A longstanding perspective has been that domain-specific ‘constraints and biases’ are necessary for solving the inductive difficulty of word learning (e.g., Golinkoff et al., 1994; Waxman and Booth, 2000). Others argue that domain-general processes are sufficient for the task, whether basic properties of learning, memory, and attention (e.g., Samuelson and Smith, 1998; Smith and Yu, 2008) or social pragmatic understanding (e.g., Baldwin and Tomasello, 1998). These contrasting perspectives need not be in opposition; children may be flexible using multiple cues and processes of differing specificities when word learning (Hirsh-Pasek et al., 2000; Yu and Ballard, 2007). However, the same word-learning behavior can often be explained in different ways. To give one example, toddlers display a ‘mutual exclusivity’ response where they typically select a novel, name-unknown object as the referent of a novel label, rather than a familiar, name-known object. This behavior could be the outcome of a dedicated word-learning constraint (e.g., Mervis and Bertrand, 1994), or it may involve a more domain-general attentional bias toward novel stimuli (Horst et al., 2011; Mather and Plunkett, 2012).

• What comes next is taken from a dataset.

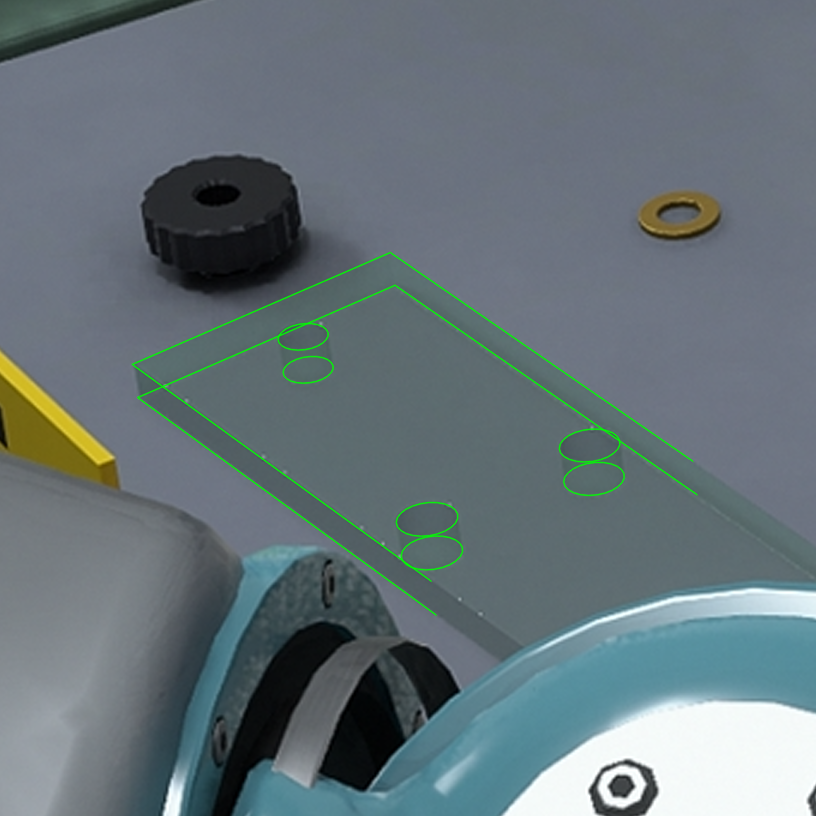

If word learning relies on domain-general cognitive mechanisms, then one would expect to observe parallels between the formation and retention of word mappings, and the mapping of other information. It is not just words which can be mapped to objects; other information such as associated actions, gestures, and facts about an object also require mapping. If the same behavior is evident when learning about different types of mappings, the parsimonious conclusion is that common processing mechanisms are in operation. Previous research has provided evidence that there are parallels between word learning and the mapping of actions to objects (Childers and Tomasello, 2002, 2003; Riggs et al., 2015; Dysart et al., 2016). In this paper, we focus on investigating whether there are similarities in the mapping of names and facts to objects.
Previous research has demonstrated that toddlers and pre-schoolers may be able to rapidly map novel nouns to objects, even with relatively brief exposure (e.g., Carey and Bartlett, 1978; Heibeck and Markman, 1987; Woodward et al., 1994; Jaswal and Markman, 2003; Holland et al., 2015), although it is less clear how well these mappings are retained over time (see Horst and Samuelson, 2008; Vlach and Sandhofer, 2012). A study by Markson and Bloom (1997) investigated whether the ‘fast-mapping’ of words to novel objects stretches to the mapping of facts. In their procedure, pre-schoolers were introduced to a novel word (e.g., “Let’s measure the koba”) for an unfamiliar object and also a novel fact (e.g., “We can use the thing my Uncle gave to me”) for another object. The children successfully mapped and retained both the word and the fact for the object across a retention interval of up to a month. The children performed similarly when the fact also contained a novel label (e.g., “…came from a place called Koba”). Markson and Bloom (1997, p. 813) concluded that the specific process of fast-mapping is not limited to words. More controversially, they further claimed to have “evidence against a dedicated system for word learning in children.”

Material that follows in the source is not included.